Озеро, вокруг которого разбойники ночью гонятся за Буратино, быть может, «отражает» увиденное Толстым озеро Неми. В записных книжках Толстого ему посвящен отдельный фрагмент: «41. Кастель Гондольеро. Озеро. Бродят зеленые тени. Озеро Неми. Парки Каракаллы. Кастель Неми. Обрыв, внизу долина, огороды, виноградники. Солнце, прохладный ветерок» (Толстой 1963: 332).

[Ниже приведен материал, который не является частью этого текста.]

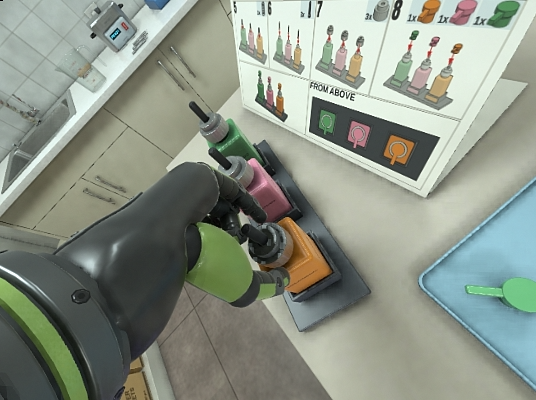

Это то самое колдовское озеро Неми, место загадочного культа, взятого за отправную точку исследования Дж. Фрэзера в его «Золотой ветви». Фрэзер реконструировал центральный эпизод этого культа — убийство ритуального царя-жреца, которое имело вид ночной погони нового претендента за старым жрецом и их поединка, причем часто один или оба в прошлом были разбойниками. Первый русский перевод Фрэзера появился в 1928 г. — вышли 4 выпуска, так что сюжет с озером Неми, с которого начинается исследование Фрэзера, мог быть известен и широкому русскому читателю. Как мы помним, Буратино ночью преследуют разбойники, гоняющиеся за ним вокруг озера.

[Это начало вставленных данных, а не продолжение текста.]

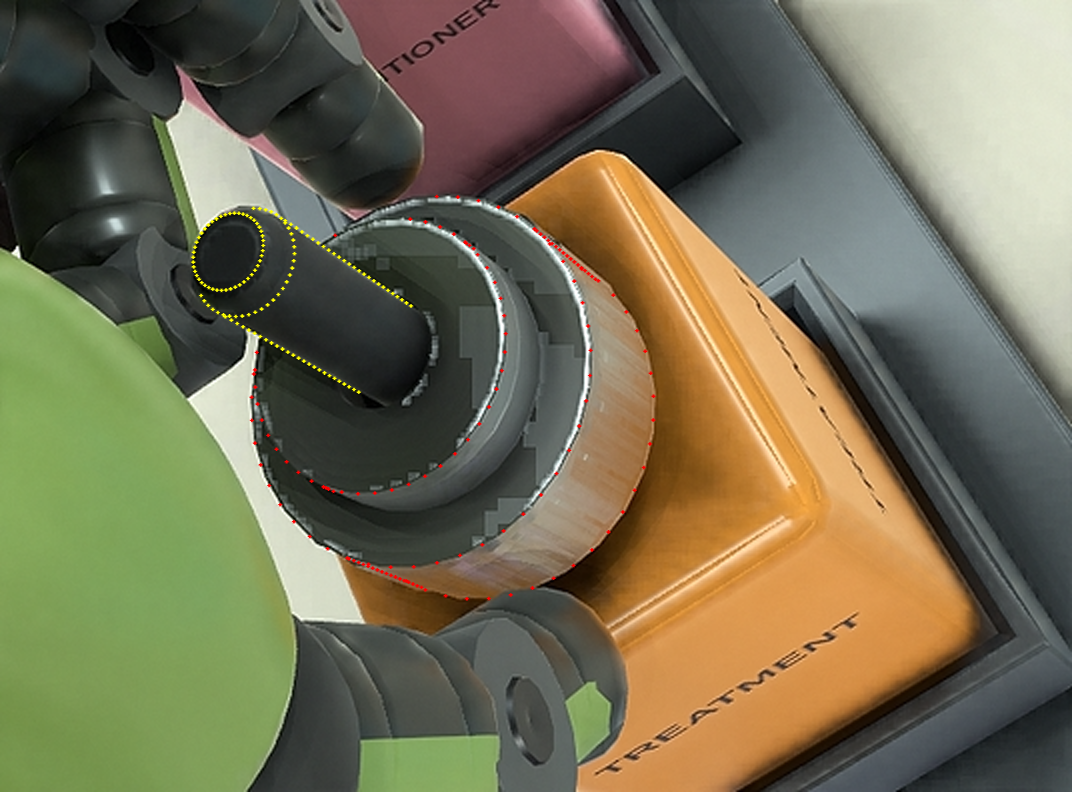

Но Буратино хватается за лебедя, и тот переносит его через озеро. Мальчик, лебедь, озеро — всю эта ситуацию забавно было бы также соотнести и с такой центральной для символистского театра картиной, как появление Лоэнгрина верхом на лебеде, ср.: «По третьему плану сцены на маленьком лебеде плывет мальчик лет пяти, а по второму на большом лебеде мальчик лет двенадцати, и только по первому на лебеде в натуральную величину торжественно вплывает на сцену сам primo tenore. О, Байрейт, Байрейт, всему нас научающий! (Мейерхольд, Бонди 1914: 26).

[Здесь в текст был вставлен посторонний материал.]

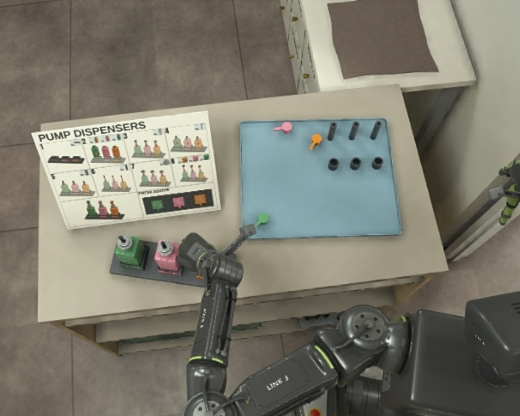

Мальвина любит Пьеро.В номере четвертом «Любви к трем апельсинам» за 1915 год, в статье актера Вл. Лачинова [344] «Гаспар Дебюро» (о знаменитом актере парижского театра пантомимы 20-х годов XIX века), возникает мотив кукольного треугольника в том самом виде, в котором он явится у Толстого, — Коломбина предпочитает Пьеро Арлекину:
Именно тогда, у Дебюро, маска Пьеро приняла современную форму: рабочая блуза с длинными рукавами, скуфейка, неподвижное лицо, взятую за данность неоромантиками и символистами (вслед за культом традиционного театра у Гонкуров). В пантомиме «Кит» Дебюро заставил Коломбину любить не Арлекина, а Пьеро. К несчастью, Пьеро беден. Но однажды, во время уженья рыбы, его проглатывает кит и внутри этого чудовища Пьеро неожиданно находит шкатулку с золотом <…> Выйдя, наконец, из своей темницы через заднюю дверь. Пьеро захватил и шкатулку… <…> — и женится на Коломбине (Лачинов 1915: 144).
344
Лачинов Владимир Павлович (1865–1929) — петербургский филолог, переводчик, артист, историк и теоретик театра, режиссер, плодовитый театральный критик. Консультант Мейерхольда, эксперт по старинному театру, энтузиаст экспериментальных начинаний начала века. После революции выживал в провинции, в 1920-х гг. работал на Украине.